Burnout is a challenging issue. It forces us to confront our own reactions and feelings, and to make some difficult decisions. It always troubles me when I read about doctors who hate their job. Almost invariably they are suffering from workplace burnout, and simply aren't sure how to deal with it. There are too many options, and too many jobs in medicine for anyone to be stuck in an environment that is intolerable. Hopefully as we move towards recognition of burnout as a widespread and important issue we can help physicians develop the personal tools to cope with difficult situations as they arise, and workplaces that support this process.

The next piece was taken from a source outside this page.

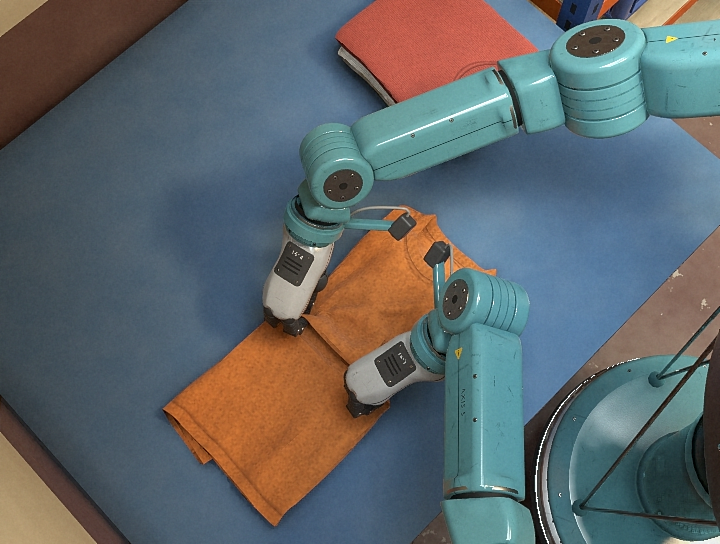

Self-care is not a soft subject and should not be treated as such. Doctors can't provide good care to patients when they themselves are unwell. We all have a duty to bring our best selves to our work and to our lives, and this involves giving self-care more than the short change it currently receives.

3 comments:

Xavier Emmanuelle said...

Thank you for this. Really. It validates a lot of what I felt this year when I started to burn out. I'm only in undergrad, but I had to take some time to step back and take a look at my priorities. I had never sen anyone in medicine admit to needing time to reflect and re-evaluate, so a part of me thought that it was a sign of weakness. I'm glad to hear that someone who is finished all the training and such does it as well.

Dr. J. said...

Unfortunately the majority of people in medicine will read this and think it's total bunk because the prevailing view in medicine is that doctors don't need time to reflect and that it is a sign of weakness. Many doctors still believe that it is a sign of great (moral) strength to simply suck it up and keep on keeping on....the unfortunate aspect of this sort of thinking is that these negative experiences don't bottle well and often leak out at inopertune moments and with unintended consequences.
Significant curtural shift needs to occur before this sort of thinking will be widely accepted.
Dr. J.

Midwife with a Knife said...

What a timely post. Lots to think about. Where I was a resident, we had monthly, schedualed debriefings. Because our job so often involves delivering dead babies, dealing with bad outcomes, and we did all of the pediatric sexual assault evals, these abnormal events really are normal for what we do.